In 1899, while examining Edouard Manet’s Jeune femme voilée at the home of the collector Charles Deudon (1832–1914), Pierre-Auguste Renoir alluded to an “ugly veiled woman” without identifying her (letter dated February 5, 1899 to Paul Durand-Ruel). Renoir did not recognized his close friend Berthe Morisot, who had passed away three years earlier. Yet in 1883 this portrait, which was still in Manet’s studio at the time of his death, was recorded by the auctioneers Chevallier and Lesueur and the dealer Paul Durand-Ruel as “Made Morisot femme voilée” (Estate inventory of Edouard Manet, Étude de Maître Cotelle, Archives Nationales).
At the sale of the content of Manet’s studio (Paris, Drouot, February 4–5, 1884), the Jeune femme voilée (n°30 in the catalogue) had become anonymous, a precaution deemed necessary to prevent Morisot from becoming the object of the painting’s bidding. The auction house’s cataloguer used the same discretion by withholding the names of other models whose portraits were to be sold on February 4 and 5.

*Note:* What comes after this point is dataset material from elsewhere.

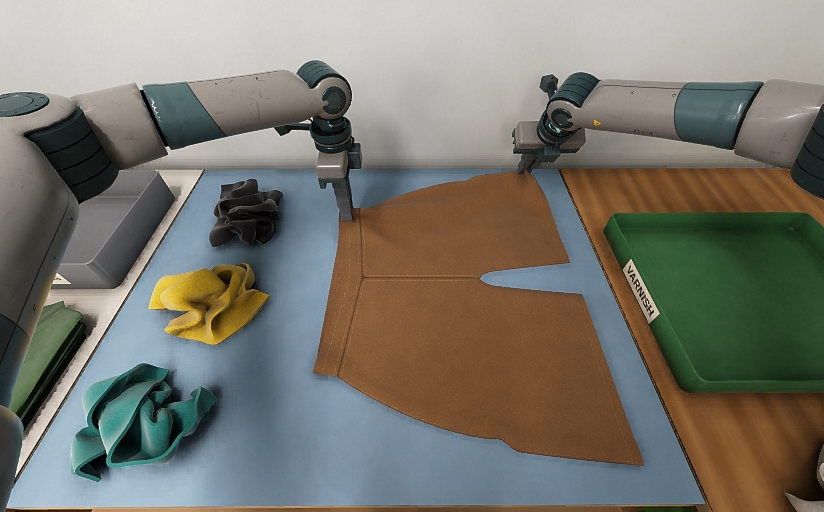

Lacking the appeal that a painted visage can entice, the veiled woman did not pique the interest of its viewers, and was omitted by the sale’s commentators. The painting was sold for 240 francs to Charles Deudon, a rather mediocre price in light of the 1,250 francs Deudon paid for a pastel representing the gracious profile of a young woman he later gave to his cousin (Denis Rouart et Daniel Wildenstein, Édouard Manet. Catalogue raisonné, tome II: Pastels, aquarelles et dessins (Paris-Lausanne: La Bibliothèque des arts, 1975), n° 19). Manet’s Jeune femme voilée however remained in the collection of Charles Deudon until his death in spite of Paul Durand-Ruel’s multiple attempts to purchase some of the collector’s masterpieces. Durand-Ruel even sent Renoir to meet Deudon in his home in Nice, who he described as “not willing to sell anything despite attractive offers” (Renoir’s letter to Paul Durand-Ruel, March 20, 1899). Deudon’s collection was eventually bought in 1919 by the Parisian dealer Paul Rosenberg.
In Portrait de Berthe Morisot à l’éventail, Manet also rendered the identification of his model difficult. Instead of the gauze and lace of a veil, Manet used the crescent shape of a fan to obscure the young woman’s features.